He added that the car industry wanted to see an end to the unfairness of taxation on public charging, with VAT reduced from 20% to 5%, in line with home charging.

Paul Holland, managing director for UK/ANZ Fleet, FLEETCOR, including UK brand Allstar, is also calling for more incentives to encourage drivers to buy EVs.

“EV adoption is slowing now that early adopters are onboard and incentives to buy new vehicles and invest in infrastructure have expired,” he said.

“A similar pattern happened in Norway, where after an initial period of enthusiasm, the government failed to maintain momentum with ongoing or enhanced incentives and new EV sales slowed. New EV registrations dropped from 174,845 in 2022 to 125,407 in 2023 after over a decade of rapid expansion. The Netherlands showed the same pattern. EV sales were high until 2021 then dropped significantly. KPMG reported that while EVs were significantly cheaper to run than fossil-fuel vehicles, they cost so much more to buy that consumers are turned off – this is likely doubly true for budget-conscious fleets. If we reintroduced more incentives then we could see EV use speed up again, and the UK’s fleets and motorists alike would spend far less on fuel, benefitting everyone.”

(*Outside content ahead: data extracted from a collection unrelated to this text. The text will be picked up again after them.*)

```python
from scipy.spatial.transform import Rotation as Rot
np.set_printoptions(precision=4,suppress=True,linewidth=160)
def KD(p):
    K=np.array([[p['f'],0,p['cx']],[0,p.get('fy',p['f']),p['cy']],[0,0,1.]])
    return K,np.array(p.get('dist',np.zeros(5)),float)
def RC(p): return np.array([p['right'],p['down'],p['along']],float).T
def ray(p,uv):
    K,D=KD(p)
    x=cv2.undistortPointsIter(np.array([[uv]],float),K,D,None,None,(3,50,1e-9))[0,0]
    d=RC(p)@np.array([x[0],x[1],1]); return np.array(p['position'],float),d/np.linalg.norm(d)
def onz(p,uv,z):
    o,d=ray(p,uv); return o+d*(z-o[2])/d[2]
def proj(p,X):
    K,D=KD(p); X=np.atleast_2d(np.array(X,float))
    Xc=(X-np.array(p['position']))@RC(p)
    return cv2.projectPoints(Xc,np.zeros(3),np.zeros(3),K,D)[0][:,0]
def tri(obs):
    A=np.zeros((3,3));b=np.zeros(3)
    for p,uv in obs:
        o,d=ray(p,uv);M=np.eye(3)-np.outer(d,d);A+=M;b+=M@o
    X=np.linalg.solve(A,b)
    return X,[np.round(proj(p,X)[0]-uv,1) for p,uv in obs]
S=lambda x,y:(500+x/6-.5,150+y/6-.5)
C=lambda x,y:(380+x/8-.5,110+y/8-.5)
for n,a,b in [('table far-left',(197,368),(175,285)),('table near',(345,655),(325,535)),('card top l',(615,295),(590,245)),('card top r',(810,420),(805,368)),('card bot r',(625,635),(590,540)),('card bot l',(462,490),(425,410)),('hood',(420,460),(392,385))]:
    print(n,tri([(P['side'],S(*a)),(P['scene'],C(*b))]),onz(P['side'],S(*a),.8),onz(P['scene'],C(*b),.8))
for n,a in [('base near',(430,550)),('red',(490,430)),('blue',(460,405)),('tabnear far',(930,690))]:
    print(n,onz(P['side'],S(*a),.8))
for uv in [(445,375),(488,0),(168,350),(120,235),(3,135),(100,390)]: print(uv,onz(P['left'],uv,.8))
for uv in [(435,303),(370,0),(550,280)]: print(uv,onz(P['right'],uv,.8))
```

Balmer was also concerned about business rates: “The recent announcement from the Conservative Party about the standard business rate multiplier has raised concerns within the petrol retailing sector. With an impending increase on the horizon, petrol retailers are experiencing increased financial pressures. The proposed rise in business rates will only add to the growing list of cost increases that petrol retailers have had to shoulder in recent years.”